Tempo de leitura: 5 minutos.

O delirium é uma síndrome clínica caracterizada por uma perturbação aguda na consciência e na cognição e que pode flutuar ao longo do dia. Sua etiologia pode ser multifatorial, incluindo a gravidade da doença, seu tratamento e o próprio ambiente de cuidados intensivos. Ocorre com frequência em adultos e sabe-se que está ligado a desfechos desfavoráveis, incluindo maior permanência na Unidade de Terapia Intensiva (UTI) e no hospital, maior mortalidade e evolução para prejuízos cognitivos em longo prazo em pacientes sobreviventes¹.

“Mas, existe delirium em crianças?”

Sim! Em crianças com câncer, por exemplo, Traube e colaboradores encontraram uma incidência de 18,8%. Na UTI Pediátrica, a prevalência oscila entre 8,9 e 47%. As incidências encontradas em dois recentes estudos em pacientes pediátricos em pós-operatório de cirurgia cardíaca foi de 49 e 57%. Esses números variam de acordo com as características da unidade e com a ferramenta empregada para diagnóstico1,2,3,4.

“E como podemos diagnosticá-lo na UTI Pediátrica?”

Algumas ferramentas para diagnóstico de delirium em UTIP foram validadas e descritas na literatura. A decisão para o uso de cada uma delas varia de acordo com as circunstâncias e escolhas da equipe5.

A ferramenta Pediatric Anesthesia Emergence Delirium Scale (PAED) foi inicialmente desenvolvida para a avaliação de agitação no despertar em crianças em período pós-anestésico6. Mostrou-se válida e confiável para a avaliação de delirium em UTIP em pacientes de 1 a 17 anos, mas diagnostica apenas a forma hiperativa, menos encontrada em UTI7,8,9.

A ferramenta Pediatric Confusion Assessment Method for the Intensive Care Unit (pCAM-ICU), uma adaptação da ferramenta para diagnóstico de delirium em adultos em UTI, Confusion Assessment Method for the Intensive Care Unit (CAM-ICU), utiliza quatro características cardeais:

1 – início agudo ou flutuação do estado mental
2 – desatenção
3 – nível alterado de consciência
4 – pensamento desorganizado

Para que o paciente possa ser avaliado por essa ferramenta, deve apresentar nível de consciência adequado à elicitação de respostas, correspondente a um escore entre –3 a + 4 na Escala de Agitação Sedação de Richmond (Richmond Agitation Sedation Scale – RASS). Pacientes que apresentam RASS – 4 e –5 não podem ser avaliados, devendo ser abordados em outro momento.

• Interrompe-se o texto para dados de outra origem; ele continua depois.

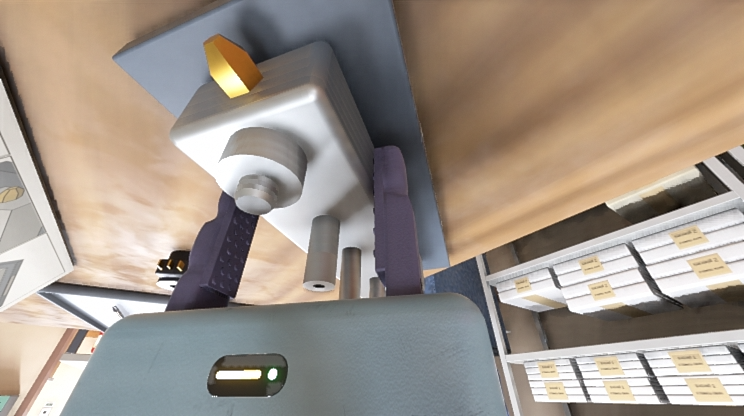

Para que o diagnóstico de delirium seja positivo usando o pCAM-ICU, o paciente deve apresentar obrigatoriamente as características 1 e 2, acrescidas da característica 3 ou da 4. O pCAM-ICU foi validado para ser empregado em crianças com idade igual ou superior a cinco anos submetidas ou não à ventilação mecânica, mas não pode ser aplicado em pacientes com atraso cognitivo10. Possui versão traduzida e adaptada para o português do Brasil por Molon e colaboradores (2018)11.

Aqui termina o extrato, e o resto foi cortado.